I got up and refilled our drinks this time. Finding it impossible to keep the pitcher steady, I sloshed booze over their hands. As I plopped down it dawned on me how much better I felt about my future. Instinctively, I knew I was making the smartest decision of my life. “In seven months my life will be all mine. I can go to Antarctica if I want. I can do anything.  And knowing that, the thought of subjecting myself to more school, it just seems idiotic.  Starting next summer I’m going on the road for a year like my grandpa. I’m following the same route as him. If the motel he stayed in is still open, then I’ll stay there, and in the same room if I can. I’ll eat where he ate, order what he ordered. And check out the theaters his girls danced in.”

Luke glanced up from packing the orange glass bong to give me a WTF look.

Shoji shrunk back as if he’d just been slapped across the face. “I thought bailing on college meant you’re staying here. You didn’t tell me you’re going away.”

“I haven’t told anybody, not even my parents.”

“They’ll have you locked up,” Luke said. “All your dad talks about is Berkeley.”

“I can do whatever the fuck I want when I’m eighteen. Anyway, he’s not my real dad.” “Whoa,” Shoji said. “Burn.”

“He and your mom raised you since you were crapping your nappies.” Luke threw a squeaky plastic turkey leg into the pool. Pym, their standard poodle, barked inside the house. “Hardcore disrespect.”

“I have to do this.”

“What the hell’s the point?” Luke said, sparking up, causing the bong water to gurgle. “Come on, most of the places’ll be torn down. 1963?” As he talked, smoke spewed from his mouth. “I applied at Berkeley because you said you were.”

He passed me the bong. As soon as I exhaled I knew I was super-wasted. I needed water but settled for more Votan.

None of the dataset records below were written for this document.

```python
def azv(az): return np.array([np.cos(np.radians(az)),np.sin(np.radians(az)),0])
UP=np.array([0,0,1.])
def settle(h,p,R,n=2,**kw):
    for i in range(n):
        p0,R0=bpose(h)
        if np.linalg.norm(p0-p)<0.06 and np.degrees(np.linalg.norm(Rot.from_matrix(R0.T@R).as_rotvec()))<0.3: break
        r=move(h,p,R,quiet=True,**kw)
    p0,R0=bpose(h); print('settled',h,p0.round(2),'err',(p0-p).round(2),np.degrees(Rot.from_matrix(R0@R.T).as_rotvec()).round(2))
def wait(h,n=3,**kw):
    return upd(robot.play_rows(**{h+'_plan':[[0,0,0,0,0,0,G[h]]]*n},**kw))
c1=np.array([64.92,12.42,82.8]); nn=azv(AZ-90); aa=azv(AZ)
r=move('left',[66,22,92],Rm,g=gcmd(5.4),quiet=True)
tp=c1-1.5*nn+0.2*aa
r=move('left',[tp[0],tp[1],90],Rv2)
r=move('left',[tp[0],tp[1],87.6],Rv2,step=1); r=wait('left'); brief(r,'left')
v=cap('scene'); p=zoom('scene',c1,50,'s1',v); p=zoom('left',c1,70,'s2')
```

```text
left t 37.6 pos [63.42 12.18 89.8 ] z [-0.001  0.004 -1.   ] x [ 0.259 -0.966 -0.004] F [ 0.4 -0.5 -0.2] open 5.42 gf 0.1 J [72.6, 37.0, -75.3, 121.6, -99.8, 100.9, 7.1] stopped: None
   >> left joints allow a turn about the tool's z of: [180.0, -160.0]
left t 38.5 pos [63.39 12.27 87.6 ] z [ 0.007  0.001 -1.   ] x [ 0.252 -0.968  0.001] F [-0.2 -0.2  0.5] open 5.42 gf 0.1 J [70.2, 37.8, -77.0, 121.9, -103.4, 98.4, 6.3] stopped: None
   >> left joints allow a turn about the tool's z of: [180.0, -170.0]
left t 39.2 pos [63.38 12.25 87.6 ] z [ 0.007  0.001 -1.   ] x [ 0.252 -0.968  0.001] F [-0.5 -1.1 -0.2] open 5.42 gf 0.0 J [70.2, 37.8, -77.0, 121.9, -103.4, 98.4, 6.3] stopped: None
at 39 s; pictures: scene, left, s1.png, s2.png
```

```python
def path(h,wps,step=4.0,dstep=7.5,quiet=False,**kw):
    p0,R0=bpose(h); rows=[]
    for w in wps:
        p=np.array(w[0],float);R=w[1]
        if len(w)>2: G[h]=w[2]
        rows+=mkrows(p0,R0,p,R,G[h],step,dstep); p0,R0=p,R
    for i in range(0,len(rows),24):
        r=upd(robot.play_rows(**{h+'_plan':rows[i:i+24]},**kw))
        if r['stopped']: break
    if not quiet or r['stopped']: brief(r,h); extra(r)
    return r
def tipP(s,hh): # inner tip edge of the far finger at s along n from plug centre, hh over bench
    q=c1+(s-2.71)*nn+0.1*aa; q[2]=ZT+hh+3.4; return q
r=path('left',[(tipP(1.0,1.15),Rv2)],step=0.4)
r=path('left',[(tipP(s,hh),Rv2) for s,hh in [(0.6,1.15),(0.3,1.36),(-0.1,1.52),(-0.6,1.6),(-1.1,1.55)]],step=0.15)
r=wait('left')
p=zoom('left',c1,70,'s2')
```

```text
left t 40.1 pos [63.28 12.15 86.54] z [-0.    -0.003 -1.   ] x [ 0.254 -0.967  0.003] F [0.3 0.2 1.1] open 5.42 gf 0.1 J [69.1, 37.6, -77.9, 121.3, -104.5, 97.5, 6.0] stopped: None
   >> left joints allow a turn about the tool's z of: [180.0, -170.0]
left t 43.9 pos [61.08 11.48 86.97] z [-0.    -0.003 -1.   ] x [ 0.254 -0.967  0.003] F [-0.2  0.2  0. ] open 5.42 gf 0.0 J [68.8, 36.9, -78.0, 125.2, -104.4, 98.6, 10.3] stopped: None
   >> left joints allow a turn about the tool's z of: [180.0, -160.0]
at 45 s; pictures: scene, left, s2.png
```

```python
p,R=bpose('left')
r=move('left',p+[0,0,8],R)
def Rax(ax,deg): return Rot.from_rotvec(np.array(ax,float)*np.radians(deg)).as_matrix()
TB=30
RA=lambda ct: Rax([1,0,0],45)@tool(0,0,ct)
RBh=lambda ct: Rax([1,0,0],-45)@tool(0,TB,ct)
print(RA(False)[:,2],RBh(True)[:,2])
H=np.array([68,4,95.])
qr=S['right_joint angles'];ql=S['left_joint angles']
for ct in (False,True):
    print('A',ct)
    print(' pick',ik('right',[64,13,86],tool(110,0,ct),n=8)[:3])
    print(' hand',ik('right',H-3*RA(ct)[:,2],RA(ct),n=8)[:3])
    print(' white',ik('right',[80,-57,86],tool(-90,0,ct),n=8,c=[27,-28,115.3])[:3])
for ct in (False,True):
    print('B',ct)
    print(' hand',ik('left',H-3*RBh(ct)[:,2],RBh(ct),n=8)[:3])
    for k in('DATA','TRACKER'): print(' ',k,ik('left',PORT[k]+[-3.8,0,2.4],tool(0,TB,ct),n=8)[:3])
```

“It’s like being a detective,” I said, not sure how to convince them my plan was watertight. “I’ll hunt for clues. Maybe I’ll write about it, or film it.  My goal is to find and meet a single person, like this barber he gets blitzed with in Milwaukee, or this Voodoo lady in Alabama who makes him a love potion, I don’t know, someone who met and remembers my grandpa. I don’t care what anyone says. I’m doing it.”

“Take that, fucker.” Luke whacked the sole of his wet shoe against the ice chest. “It’s sick how moth carcass gets all powdery. Henry, dude, money — How do you pay for this?”

“Get a whole bunch of credit cards,” Shoji said.

Luke’s parents slammed their car doors. “Fuck. Take the stuff out the side gate. Go to the vacant lot on Allendale.”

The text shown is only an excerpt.